A fine giornata il numero record è di 134 nuovi tipizzati, primo passo per i donatori di midollo, ognuno di loro una speranza per i malati che necessitano una donazione di midollo. “Un numero fuori dal comune, questo è da Guinness dei primati – afferma Piero Prosperi, responsabile e fondatore del ADMO Marche – Portare in piazza un numero così grande di persone è stupefacente, faccio i miei complimenti agli organizzatori che hanno realizzato tutto questo”.

Con la quota di 134 Sant’Angelo in Vado, cittadina di appena 4.000 abitanti è quarta in Italia in riferimento ai risultati della campagna “Ehi tu hai midollo” edizione 2012, dopo città molto più grandi come Genova, Torino e Pinerolo: “Abbiamo nella nostra regione 20 sezioni ma quello che manca è l’informazione, per questo eventi di questo tipo diventano fondamentali”.

I due giorni hanno visto una grande partecipazione di pubblico sin dal convegno “Che tipo sei?” che ha fatto registrare il pienone a Teatro Zuccari e si è rivelato molto toccante per tutti i partecipanti. Durante gli interventi si sono alternati momenti scientifici e toccanti testimonianze, ma non sono mancati momenti di sano umorismo con la coppia comica Bicio e Boni. La serata è stata all’insegna della musica col concerto in piazza Umberto I della Bottega del Rumore Nobile.

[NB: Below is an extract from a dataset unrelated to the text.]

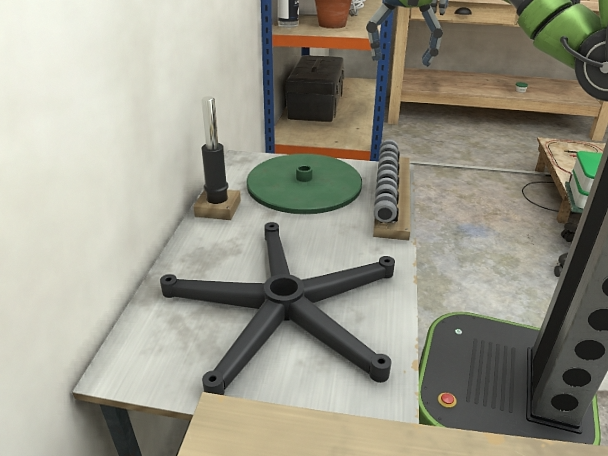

La domenica coi volontari appena arrivati si sono presentati subito i primi curiosi che, grazie alla professionalità dello staff di Associazione culturale Gianluabbracciatutti, ADMO, AVIS, CRI e alla simpatica spinta dei clown Vip Ciofega, hanno finito per essere i primi tipizzati di giornata. Col passare delle ore un numero sempre crescente di persone passava per l’ambulanza dove il personale medico effettuava loro il prelievo e già verso le 17 si poteva brindare al centesimo tipizzato. Nel frattempo impazzava il torneo di biliardino con 32 coppie maschili e 16 femminili, e i cavalli del ranch Amati portavano in sella tanti bambini e anche qualche adulto.
Il conto si chiude a quota 134 tipizzazioni, un piccolo gesto di ognuno, nel ricordo di Gianluca, che permette di dare speranza alle persone malate e che necessitano di una donazione di midollo, un passo necessario per trovare donatori compatibili che con questo piccolo gesto possono addirittura salvare una vita.